末松則子鈴鹿市長「カズダンス楽しみ」F1聖地、サッカーでも町おこし

末松則子鈴鹿市長「カズダンス楽しみ」F1聖地、サッカーでも町おこし

21年12月、「JAPAN ALL STAR 2021」でゴールを決めカズダンスをするカズ(中央手前)

Jリーグ横浜FC・FWカズ(三浦知良、54)の日本フットボールリーグ(JFL)鈴鹿ポイントゲッターズへの期限付き移籍が決定した11日、クラブの地元三重県鈴鹿市も沸いた。末松則子市長(51)は「心から歓迎いたします。三浦選手がピッチで躍動し、ゴールを決め、カズダンスを披露してくれることを楽しみにしています」。昨季はあと1歩でJ3昇格を逃しただけに「長年の実績と経験が、三重県初のJリーグ昇格へと導いていただけることを願っています」と、勝利へ直結する得点量産に期待を寄せた。

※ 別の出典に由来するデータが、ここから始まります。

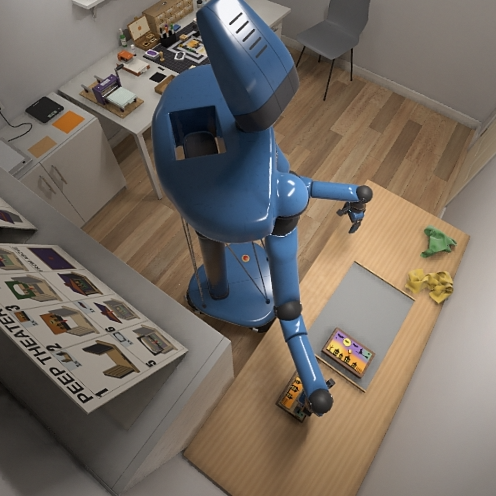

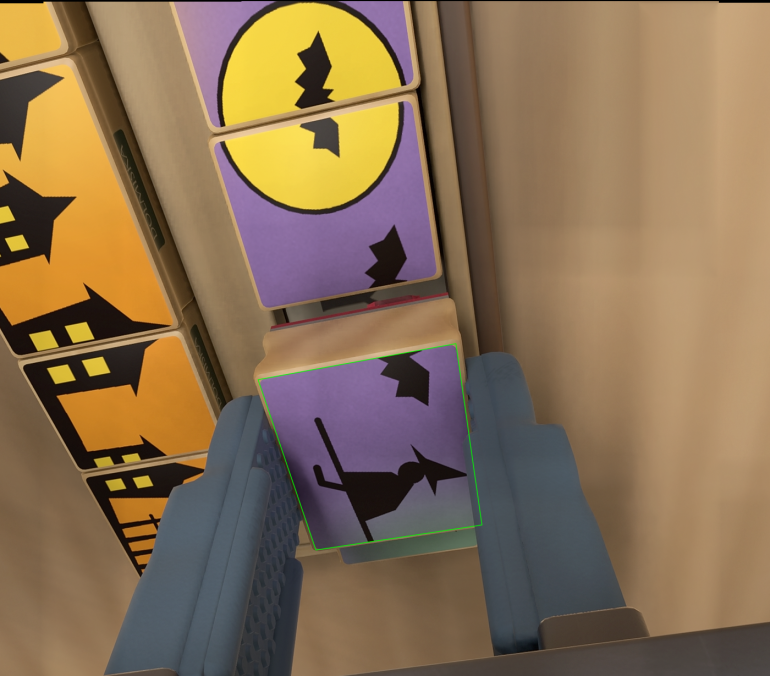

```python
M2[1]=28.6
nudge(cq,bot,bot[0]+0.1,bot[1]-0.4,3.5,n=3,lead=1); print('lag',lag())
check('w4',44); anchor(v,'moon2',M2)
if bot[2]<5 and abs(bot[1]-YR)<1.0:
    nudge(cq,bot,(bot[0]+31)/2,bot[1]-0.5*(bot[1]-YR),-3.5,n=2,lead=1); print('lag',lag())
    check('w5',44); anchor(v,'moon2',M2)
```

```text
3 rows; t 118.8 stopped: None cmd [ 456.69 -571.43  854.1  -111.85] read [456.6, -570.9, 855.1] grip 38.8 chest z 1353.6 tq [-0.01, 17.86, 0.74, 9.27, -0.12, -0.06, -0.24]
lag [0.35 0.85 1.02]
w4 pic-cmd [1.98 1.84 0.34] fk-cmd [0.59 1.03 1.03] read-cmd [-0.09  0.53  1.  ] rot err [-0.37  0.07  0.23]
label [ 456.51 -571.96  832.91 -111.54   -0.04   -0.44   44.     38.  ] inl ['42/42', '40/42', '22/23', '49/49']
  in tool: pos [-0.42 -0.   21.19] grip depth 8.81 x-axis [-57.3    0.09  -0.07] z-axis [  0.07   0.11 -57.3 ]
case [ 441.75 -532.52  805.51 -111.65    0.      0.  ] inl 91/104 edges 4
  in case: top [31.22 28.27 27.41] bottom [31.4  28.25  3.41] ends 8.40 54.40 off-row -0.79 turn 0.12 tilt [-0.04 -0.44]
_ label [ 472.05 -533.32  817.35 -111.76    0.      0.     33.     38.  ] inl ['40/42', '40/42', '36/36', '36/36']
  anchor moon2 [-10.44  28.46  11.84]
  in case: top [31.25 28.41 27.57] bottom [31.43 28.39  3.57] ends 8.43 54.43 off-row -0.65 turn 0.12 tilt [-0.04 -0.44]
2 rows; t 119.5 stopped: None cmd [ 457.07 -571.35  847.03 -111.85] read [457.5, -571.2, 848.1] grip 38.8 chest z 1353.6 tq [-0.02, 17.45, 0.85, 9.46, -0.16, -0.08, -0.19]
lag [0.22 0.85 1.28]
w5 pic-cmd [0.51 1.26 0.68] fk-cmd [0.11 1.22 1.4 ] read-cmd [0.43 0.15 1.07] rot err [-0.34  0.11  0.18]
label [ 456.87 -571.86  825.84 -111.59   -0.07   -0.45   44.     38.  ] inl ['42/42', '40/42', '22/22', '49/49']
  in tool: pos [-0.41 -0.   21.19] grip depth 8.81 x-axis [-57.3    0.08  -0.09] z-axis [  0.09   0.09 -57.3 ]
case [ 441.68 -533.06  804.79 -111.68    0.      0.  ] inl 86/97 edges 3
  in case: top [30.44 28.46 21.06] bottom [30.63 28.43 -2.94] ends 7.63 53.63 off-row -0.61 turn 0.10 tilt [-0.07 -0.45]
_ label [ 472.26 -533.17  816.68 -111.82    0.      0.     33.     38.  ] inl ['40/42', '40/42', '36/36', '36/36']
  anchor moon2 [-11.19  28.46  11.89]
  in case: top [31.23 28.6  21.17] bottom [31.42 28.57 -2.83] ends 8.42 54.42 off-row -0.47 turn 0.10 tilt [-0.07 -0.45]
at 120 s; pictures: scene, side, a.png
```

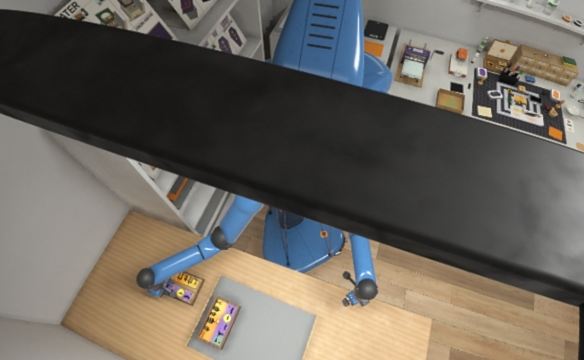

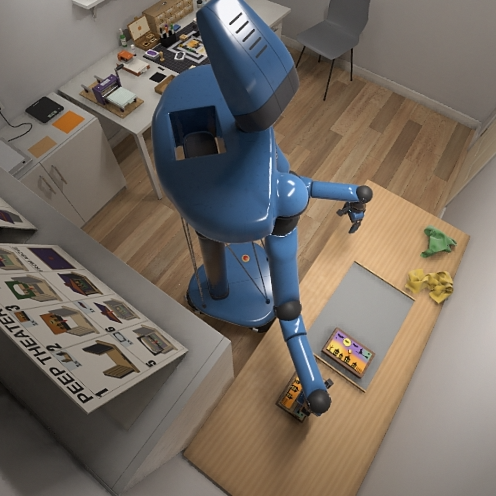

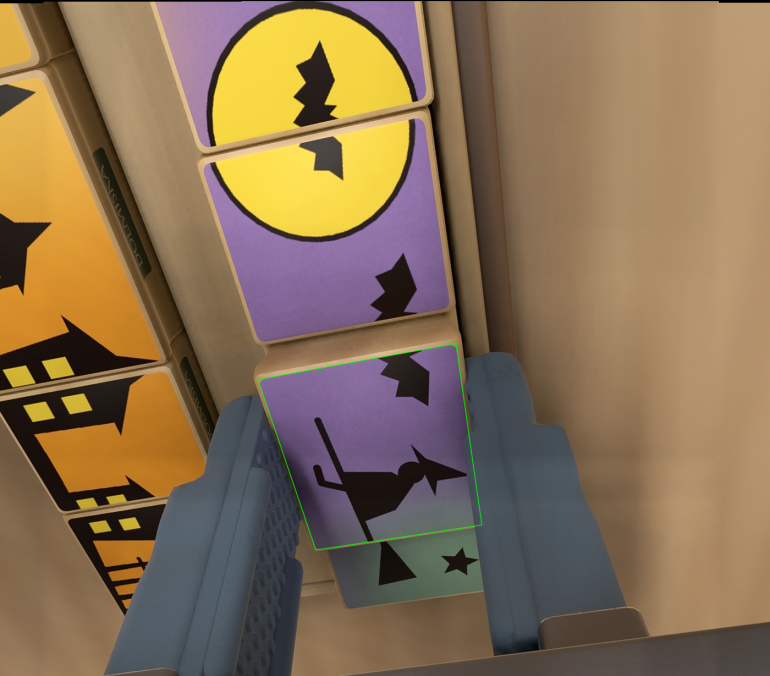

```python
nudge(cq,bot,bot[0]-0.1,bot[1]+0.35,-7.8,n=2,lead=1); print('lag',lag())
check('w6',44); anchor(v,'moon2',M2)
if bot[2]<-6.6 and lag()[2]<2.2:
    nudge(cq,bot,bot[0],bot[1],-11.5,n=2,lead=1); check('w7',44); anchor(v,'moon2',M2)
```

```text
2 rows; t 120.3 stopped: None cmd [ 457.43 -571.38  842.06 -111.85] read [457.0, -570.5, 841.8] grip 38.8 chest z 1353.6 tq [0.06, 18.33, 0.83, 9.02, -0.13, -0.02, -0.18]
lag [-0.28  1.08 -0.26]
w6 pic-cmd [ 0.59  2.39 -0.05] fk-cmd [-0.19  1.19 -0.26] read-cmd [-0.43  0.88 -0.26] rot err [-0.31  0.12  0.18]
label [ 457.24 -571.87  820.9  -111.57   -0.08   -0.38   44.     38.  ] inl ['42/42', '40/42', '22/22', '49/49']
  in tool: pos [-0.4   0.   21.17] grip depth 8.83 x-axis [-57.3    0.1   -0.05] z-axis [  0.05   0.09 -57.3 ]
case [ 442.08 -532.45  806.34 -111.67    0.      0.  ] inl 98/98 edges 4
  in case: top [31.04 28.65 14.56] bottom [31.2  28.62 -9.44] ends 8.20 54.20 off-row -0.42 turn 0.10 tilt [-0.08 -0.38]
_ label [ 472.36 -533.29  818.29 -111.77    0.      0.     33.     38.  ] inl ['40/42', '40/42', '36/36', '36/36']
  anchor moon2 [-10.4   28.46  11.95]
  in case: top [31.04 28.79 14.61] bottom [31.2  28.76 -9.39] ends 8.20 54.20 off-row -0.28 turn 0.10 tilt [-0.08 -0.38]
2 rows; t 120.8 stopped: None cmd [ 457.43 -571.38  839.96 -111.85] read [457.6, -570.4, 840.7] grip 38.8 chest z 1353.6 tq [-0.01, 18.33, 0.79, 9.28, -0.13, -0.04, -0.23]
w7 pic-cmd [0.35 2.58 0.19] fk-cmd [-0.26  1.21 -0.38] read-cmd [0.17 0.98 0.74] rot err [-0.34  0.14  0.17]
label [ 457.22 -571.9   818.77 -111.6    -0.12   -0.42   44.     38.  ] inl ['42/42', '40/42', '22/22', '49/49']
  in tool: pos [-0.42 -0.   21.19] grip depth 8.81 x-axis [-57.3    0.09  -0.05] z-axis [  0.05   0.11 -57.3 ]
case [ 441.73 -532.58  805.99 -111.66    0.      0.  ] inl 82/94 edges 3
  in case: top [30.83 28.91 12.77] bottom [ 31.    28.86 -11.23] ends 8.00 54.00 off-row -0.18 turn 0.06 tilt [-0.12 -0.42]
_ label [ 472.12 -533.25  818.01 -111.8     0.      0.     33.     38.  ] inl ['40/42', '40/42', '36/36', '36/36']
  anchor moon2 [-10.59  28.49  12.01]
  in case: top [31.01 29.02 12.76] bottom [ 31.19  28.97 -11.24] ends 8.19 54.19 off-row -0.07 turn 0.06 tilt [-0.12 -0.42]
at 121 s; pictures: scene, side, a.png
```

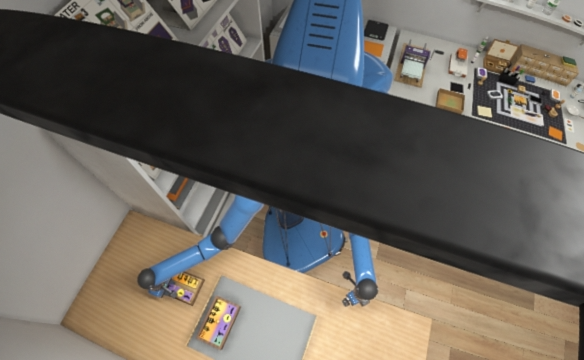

サポーターも、兄三浦泰年監督との兄弟タッグ結成を待ち望んでいた。サポーターズクラブ「VictoryCross(ビクトリークロス)」の大山隆弘代表(38)は、「すごいことになった。日本代表、海外の経験、プロとしての姿で、クラブ、選手、サポーターに影響を与えてほしい」と願う。これまでもJクラブから加入した選手の影響力を感じていたが、格の違いを強調。「一皮むけたクラブにしてほしい。Jリーグに入るためには観客数も3000人以上集めることを目標にしていかないといけない。クラブを知ってもらえたり、新たなサポーターが来てくれたり、まわりからの見る目も変わってくると思う」。コロナ禍で大声での応援が解禁されるかはわからないが、コールリーダーを中心に、新たなカズの応援歌を検討する可能性もある。

市内の鈴鹿サーキットはモータースポーツの聖地として有名。カズの加入で、さらなる町おこしも期待される。市のスポーツ課担当者も「レジェンドの方に来ていただいたので、市民と一緒にサッカーも観光も盛り上げていきたい」。来年完成予定の新スタジアム計画も進んでおり、カズをJ伝道師として迎え入れる。【鎌田直秀】

<工場地区に事務所>

鈴鹿ポイントゲッターズにはクラブハウスがなく、クラブの運営会社アンリミテッドの所在地は、鈴鹿市住吉4丁目。鈴鹿サーキットから北に2キロ、自動車工場や倉庫などの広がる地区の一角で、アンリミテッドが運営するフットサル場として開放されている。